Employers and health plans pay Soda Health based on performance. Knight said the company does better financially when consumers’ health outcomes improve. He declined to name the companies and health plans with which Soda Health will work but said they’re some of the largest employers and health insurance companies in the United States.

SOCIAL WORK
Born in California, Knight lived a few years in southern Lebanon before growing up in Alabama, including Mobile and Birmingham. He was a social worker for about six years, focused on behavioral health, substance abuse and community social work.

“I got to see first-hand the challenges people face in the system that we have in the U.S.,” he said. “Going into the field of social work, I wanted to make a change.

“The challenge I saw in the space was the systems that exist in today’s world create unnecessary tension that makes it incredibly difficult for people to access the foundational resources they need.”

For example, he said 40% of Medicare and Medicaid recipients eligible for SNAP don’t receive the benefits. He said these recipients might cut their medication in half to make ends meet.

As he became increasingly frustrated with the challenges of accessing needed resources, Knight left for the private sector to learn how it worked and to create a model to help people access the resources necessary.

About 10 years ago, he moved to Northwest Arkansas and joined Walmart. He worked for the Bentonville-based retailer for nearly eight years before he and some co-workers established Soda Health.

Co-founders Daryl Risinger, president and chief growth officer, and Jared Dauman, head of operations, previously worked in leadership positions at Walmart. Co-founder Chris Brown, chief technology officer, was an executive at digital wellness platform Rally Health, which UnitedHealthcare acquired in 2017.
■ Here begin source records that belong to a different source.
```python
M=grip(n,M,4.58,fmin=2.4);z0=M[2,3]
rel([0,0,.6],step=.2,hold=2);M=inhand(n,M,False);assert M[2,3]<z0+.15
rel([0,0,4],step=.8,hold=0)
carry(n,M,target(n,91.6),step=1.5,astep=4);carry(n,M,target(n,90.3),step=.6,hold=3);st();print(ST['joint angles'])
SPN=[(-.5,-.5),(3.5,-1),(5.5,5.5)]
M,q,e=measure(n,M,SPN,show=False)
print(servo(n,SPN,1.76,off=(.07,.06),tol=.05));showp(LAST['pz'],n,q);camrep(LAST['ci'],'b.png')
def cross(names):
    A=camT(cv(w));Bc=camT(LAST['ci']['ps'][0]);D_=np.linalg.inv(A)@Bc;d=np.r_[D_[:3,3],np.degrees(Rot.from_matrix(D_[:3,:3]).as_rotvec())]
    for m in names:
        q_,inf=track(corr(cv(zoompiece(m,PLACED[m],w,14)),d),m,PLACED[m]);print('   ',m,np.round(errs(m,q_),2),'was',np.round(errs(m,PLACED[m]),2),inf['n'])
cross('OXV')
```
Liz Baker, vice president of customer development, worked with the co-founders at Walmart. They tried to solve the challenges people faced to access needed benefits but couldn’t find a solution. Baker was asked to join Soda Health shortly after it was founded. She’s working with employers and health plans to provide them with needed benefits.

BREAKING IN
Baker works closely with healthcare adviser Jim Bailey, a retired Arkansas Blue Cross and Blue Shield executive.

“We’re a young company,” Baker said. “We’re trying to break into healthcare, which is a tough space.” She said the company is leveraging Bailey’s experience and the contacts he’s developed in his career to make it.
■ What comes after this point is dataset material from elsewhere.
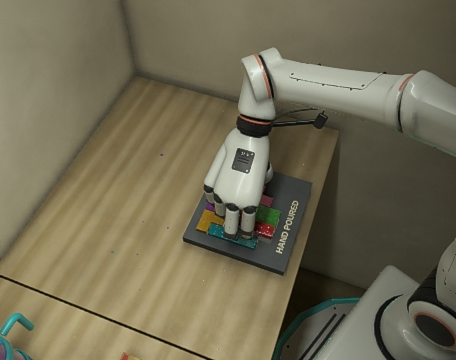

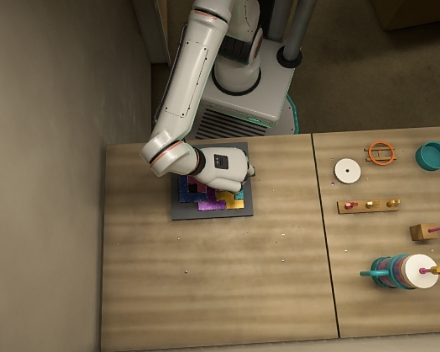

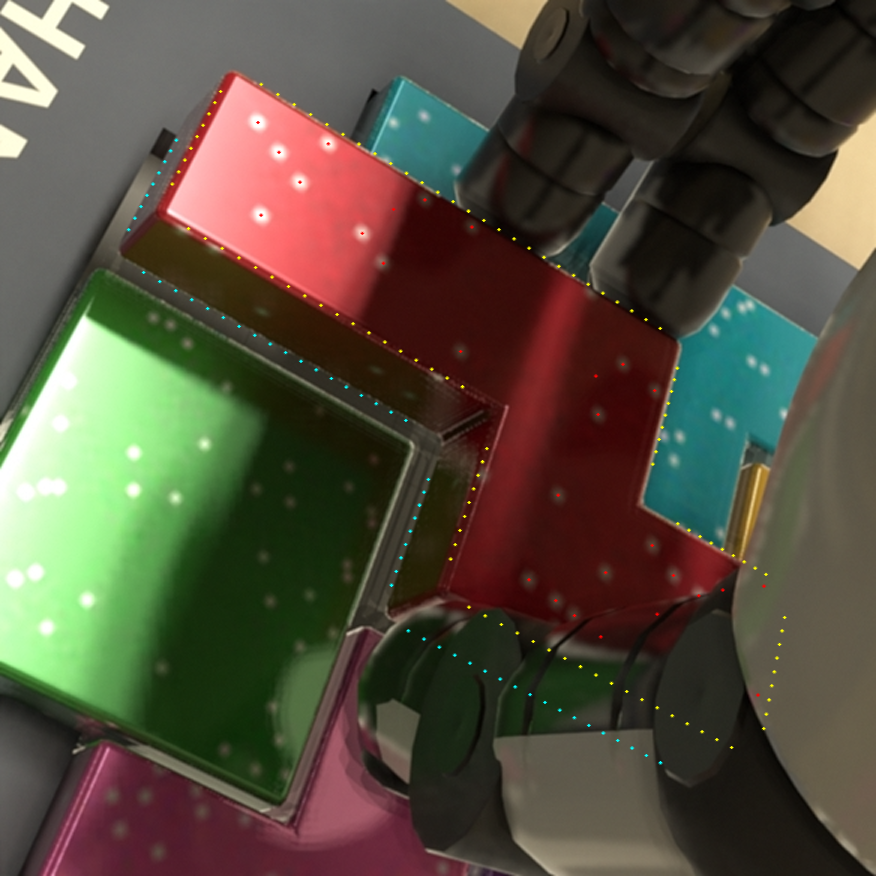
Bailey said he had worked with Walmart’s benefits division since 1994. He began working closely with the co-founders when the retailer established its clinic strategy. As they talked more, he said it became “a natural fit” to help Soda Health.

In 2021, Bailey formed Client Focused Strategies LLC, and he’s been tapping the relationships he developed in his 41 years at Arkansas Blue Cross Blue Shield to introduce people to Soda Health.
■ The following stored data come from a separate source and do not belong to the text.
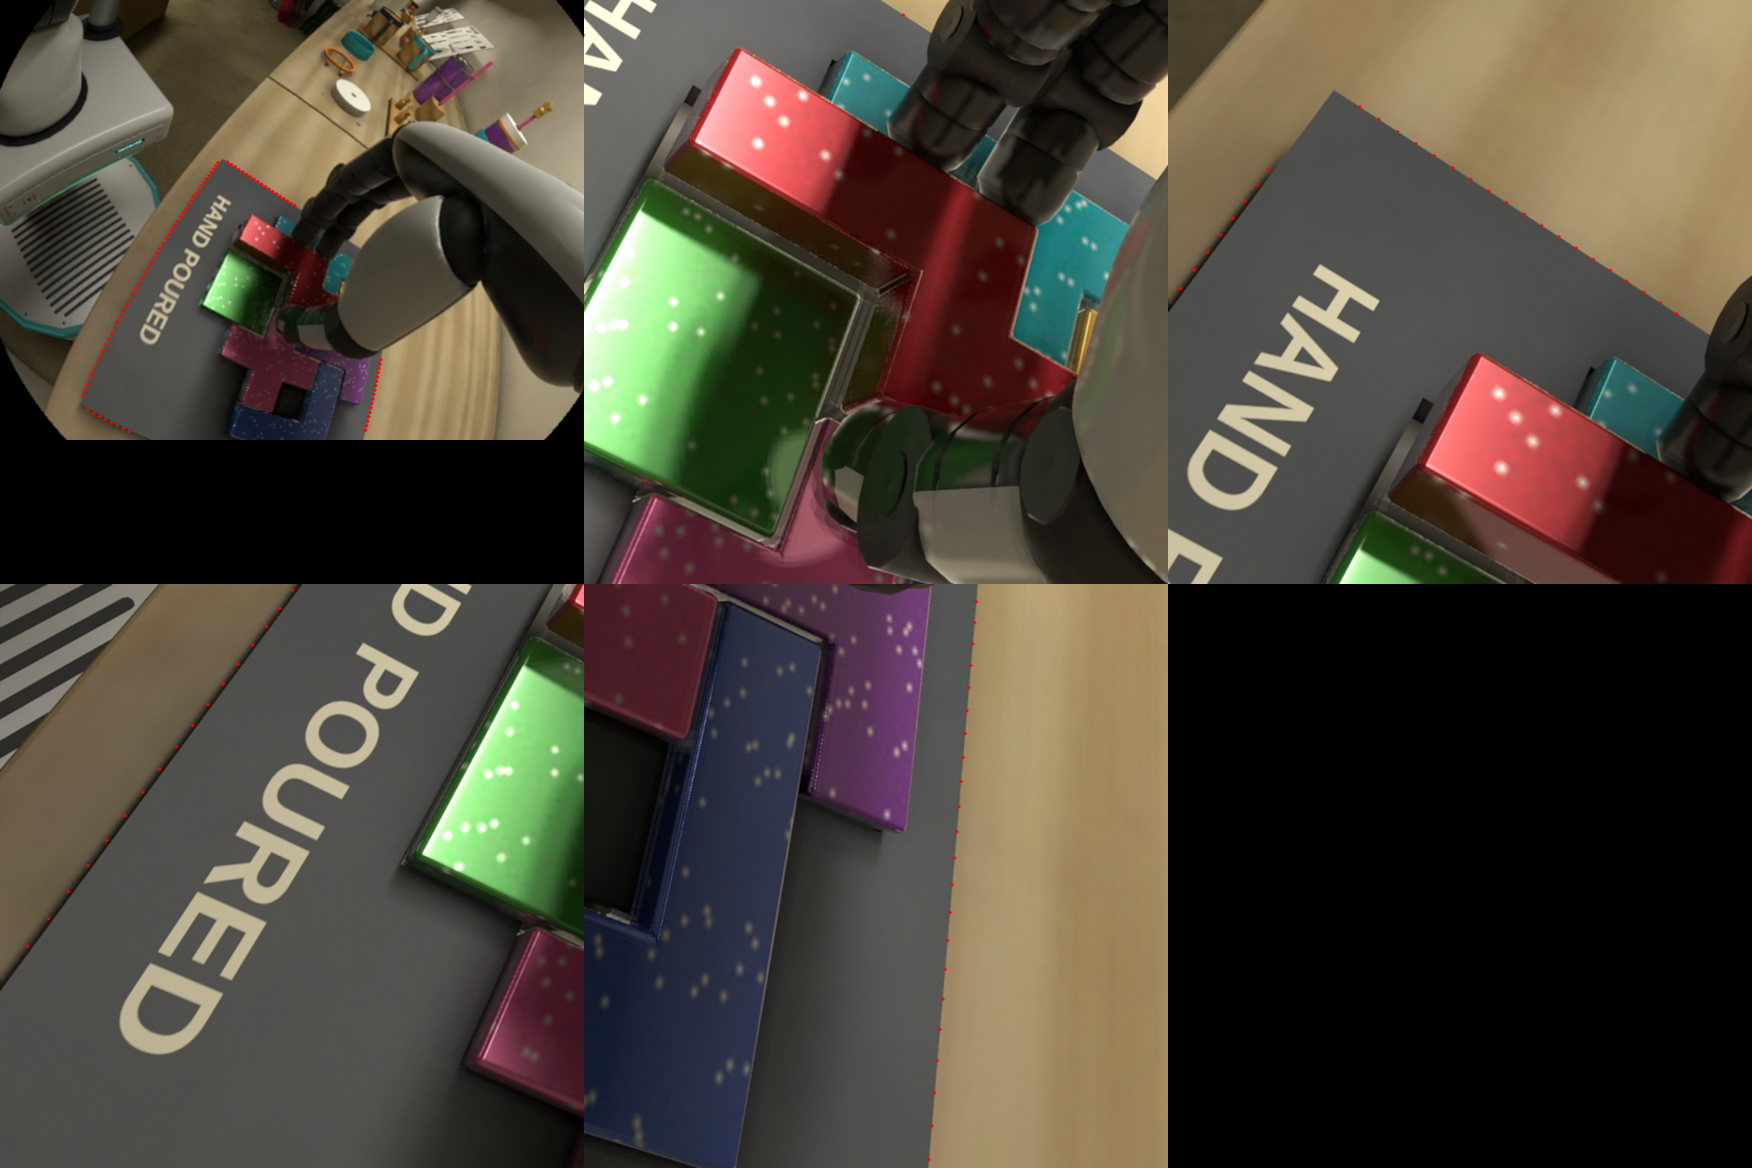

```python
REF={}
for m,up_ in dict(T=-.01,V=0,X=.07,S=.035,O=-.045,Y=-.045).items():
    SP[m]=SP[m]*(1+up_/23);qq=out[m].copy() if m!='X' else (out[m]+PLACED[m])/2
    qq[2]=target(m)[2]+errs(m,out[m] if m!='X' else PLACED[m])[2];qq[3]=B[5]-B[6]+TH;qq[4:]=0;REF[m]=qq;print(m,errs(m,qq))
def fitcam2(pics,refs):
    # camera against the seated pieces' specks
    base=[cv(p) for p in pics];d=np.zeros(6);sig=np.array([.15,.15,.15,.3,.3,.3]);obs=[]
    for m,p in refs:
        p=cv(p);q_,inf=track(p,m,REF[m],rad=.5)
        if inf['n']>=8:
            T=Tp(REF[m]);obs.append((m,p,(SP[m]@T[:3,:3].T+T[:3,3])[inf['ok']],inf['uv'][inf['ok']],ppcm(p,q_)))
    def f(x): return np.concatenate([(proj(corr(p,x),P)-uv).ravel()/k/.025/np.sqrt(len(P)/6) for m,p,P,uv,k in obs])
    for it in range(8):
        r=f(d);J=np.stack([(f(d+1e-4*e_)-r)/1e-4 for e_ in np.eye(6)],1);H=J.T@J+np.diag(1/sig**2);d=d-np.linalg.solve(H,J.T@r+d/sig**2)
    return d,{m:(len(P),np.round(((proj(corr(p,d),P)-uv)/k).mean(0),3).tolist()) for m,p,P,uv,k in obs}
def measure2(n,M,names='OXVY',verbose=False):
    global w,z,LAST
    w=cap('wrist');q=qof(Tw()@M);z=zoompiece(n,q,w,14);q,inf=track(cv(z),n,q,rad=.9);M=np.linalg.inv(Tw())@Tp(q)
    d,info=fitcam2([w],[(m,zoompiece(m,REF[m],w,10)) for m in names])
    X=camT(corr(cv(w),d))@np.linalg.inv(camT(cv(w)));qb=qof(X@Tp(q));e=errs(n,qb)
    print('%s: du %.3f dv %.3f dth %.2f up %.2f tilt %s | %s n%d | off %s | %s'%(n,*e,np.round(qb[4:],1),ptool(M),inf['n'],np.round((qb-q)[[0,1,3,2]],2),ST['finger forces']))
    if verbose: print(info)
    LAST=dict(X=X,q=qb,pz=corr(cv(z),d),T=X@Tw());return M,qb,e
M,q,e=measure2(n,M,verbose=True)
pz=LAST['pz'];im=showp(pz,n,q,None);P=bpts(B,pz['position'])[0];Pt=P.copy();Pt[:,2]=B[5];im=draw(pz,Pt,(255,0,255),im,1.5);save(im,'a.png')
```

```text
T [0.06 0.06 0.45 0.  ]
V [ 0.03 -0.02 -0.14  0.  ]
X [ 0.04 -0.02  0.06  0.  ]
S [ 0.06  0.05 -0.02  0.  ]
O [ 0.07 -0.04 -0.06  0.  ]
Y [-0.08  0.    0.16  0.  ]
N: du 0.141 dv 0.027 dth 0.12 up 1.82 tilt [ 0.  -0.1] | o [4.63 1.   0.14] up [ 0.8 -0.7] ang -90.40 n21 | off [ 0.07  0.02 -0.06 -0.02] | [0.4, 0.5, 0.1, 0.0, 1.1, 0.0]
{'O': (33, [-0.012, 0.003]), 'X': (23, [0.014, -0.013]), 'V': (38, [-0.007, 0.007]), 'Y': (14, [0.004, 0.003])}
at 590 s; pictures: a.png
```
Asked about the company’s goals over the next five years, he explained the post-pandemic transformation in health plans and how Soda Health is trying to address health plan benefits at the member level instead of the group level. He expects employer-sponsored plans to eventually be addressed at the member level, especially with the rise in remote work following the pandemic.

“I was involved with Alice Walton’s health foundation for a couple of years, particularly among the employers,” he said. “What’s trying to be accomplished in Northwest Arkansas is not too far away [from what] Soda Health is trying to accomplish. Those two efforts can complement one another.”

Baker agreed that Soda Health is focused on changing the healthcare system to be focused on the member instead of the group level.

“Healthcare will be transformed by looking at people as people and finding out how to identify what drives their unique health and well-being,” she said.